“You cannot predict the future, but you can create it” said Drucker. For the healthcare and pharmaceutical industry, this is more relevant today than ever.

It took 300 years for germ theory to translate into antiseptic treatment. It took 30 years from the discovery of immune cells to translate into some of the most efficacious treatments against cancer. And it took just 10 months to create a vaccine for a global pandemic.

Today we stand on the cusp of a metamorphosis in medicine – where science, technology, artificial intelligence and computing power interact and intersect to diagnose, treat and shape the next stage of the future of humanity.

It has been a long time coming, but 2022 will mark the year of incubation for the technological advancements that will shape the personalisation of healthcare and therapies for the next five decades.

What could change in the next 5 years? 2022 is the foundation year for an unprecedented amount of collaborative research and innovation. As we move ahead, an integrated healthcare industry will create new ways to diagnose patients; prevention will actually become the cure; and technology will provide unprecedented levels of patient information, making it easier than ever before to find therapies to treat individual-specific conditions, or even specific individuals.

In the next decade, global healthcare will blur the lines between different segments, and even sectors. The traditional distinction between different parts of the healthcare industry – clinical practice, diagnostics, devices and pharmaceuticals has already begun to disappear. So will the barriers between innovators, service providers and technologists.

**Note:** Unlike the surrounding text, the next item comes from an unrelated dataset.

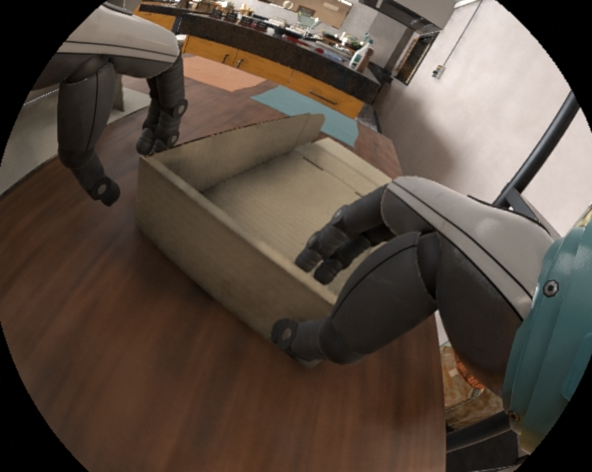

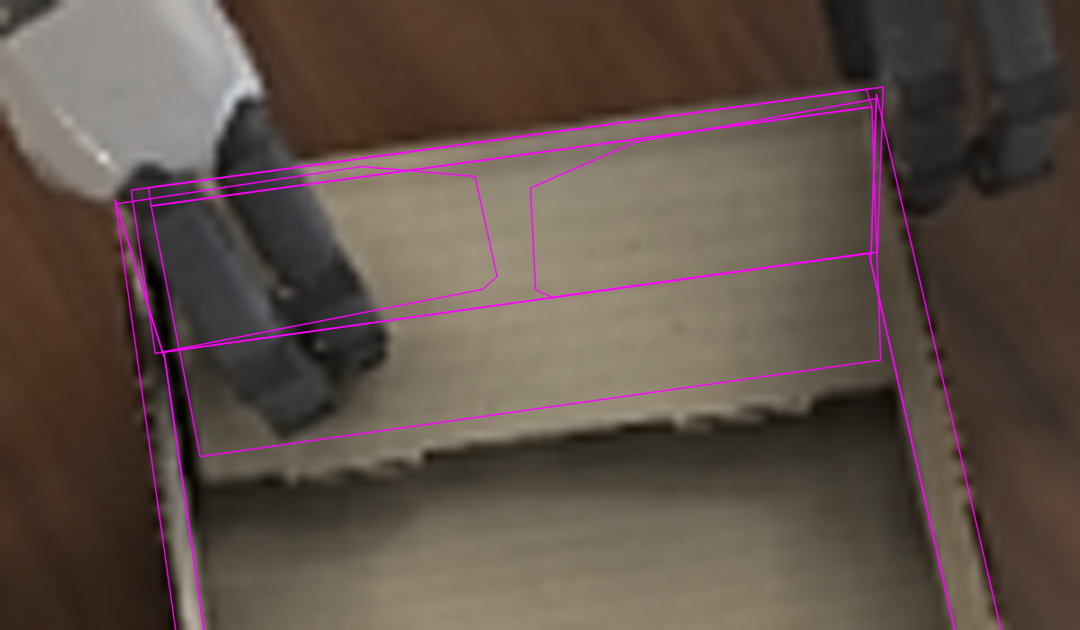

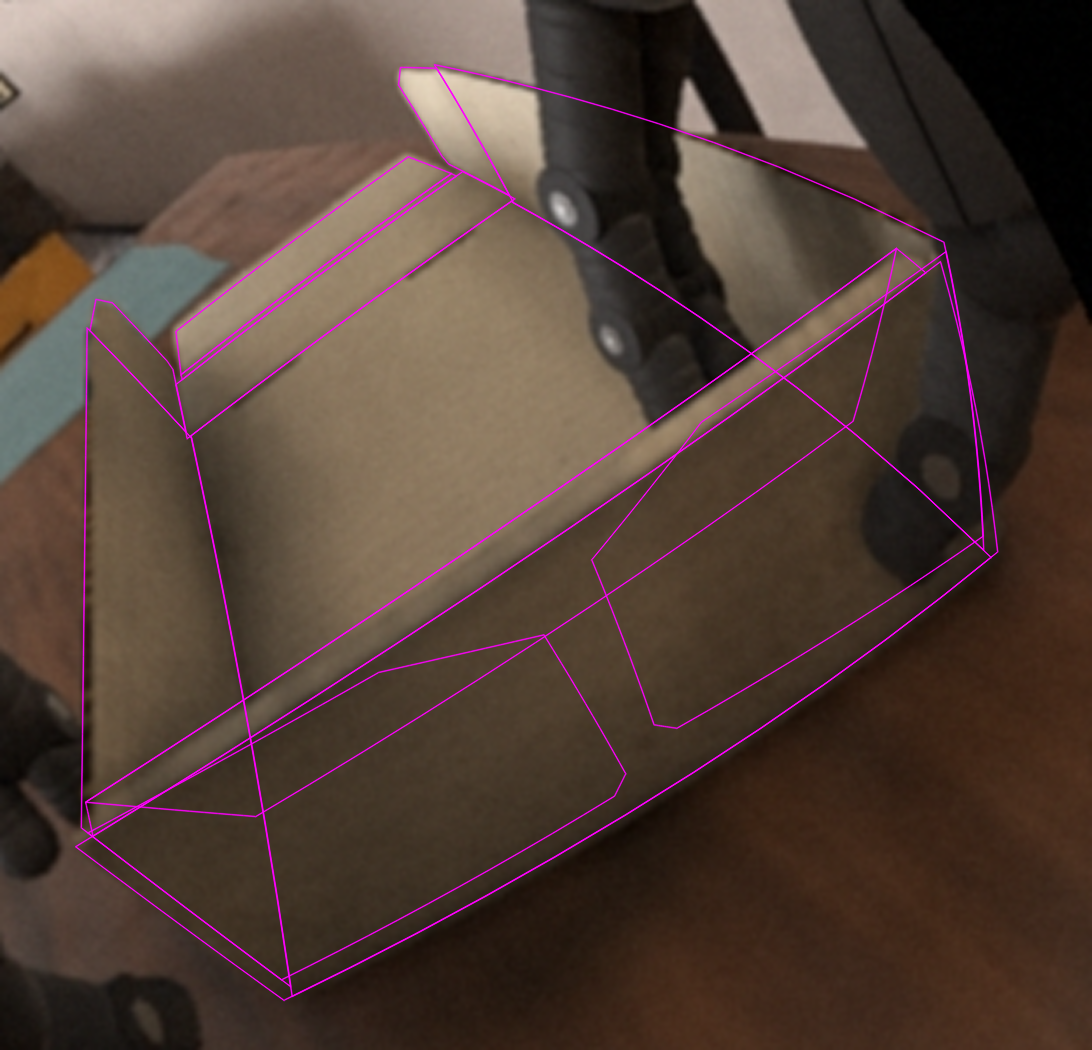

Digital health is already changing the face of diagnosis and drug discovery. In the future, new healthcare platforms will provide remote care to patients, smart sensors will monitor body chemistry and vital signs, and identify potential disease risk. Manufacturing technology will be increasingly refined and complex – but not complicated.

That artificial intelligence (AI) and machine learning (ML) will accelerate along the spectrum of healthcare is a given. Robotics and virtual reality have already begun and will continue to aid doctors in the operation theatre to conduct surgery with much higher precision. Sensors monitoring vital signs, triggering alerts and even treatment are already making their mark.

I am personally energised knowing that the quality of healthcare could improve exponentially, not just for the richest of nations but for all. New drug discovery will be faster than ever – it won’t take the 10 years it used to; nor will it be the province of a few famous companies or a few nations.

Moving further along the timeline into the future, possibilities become probabilities. So much of what we see today is the science fiction of a decade ago. Over the next decade, the first human organs would be grown in a lab. With advancements in nanomedicine, scientists will be able to manipulate cells at a molecular level.

As a society, greater access to healthcare will move from being not just a product of lack of poverty, to actually being an enabler to end poverty.

Tomorrow holds both power and promise. This journey into tomorrow begins today. As a German thinker once said, “Whatever you can do or dream you can, begin it; Boldness has genius, power, and magic in it”.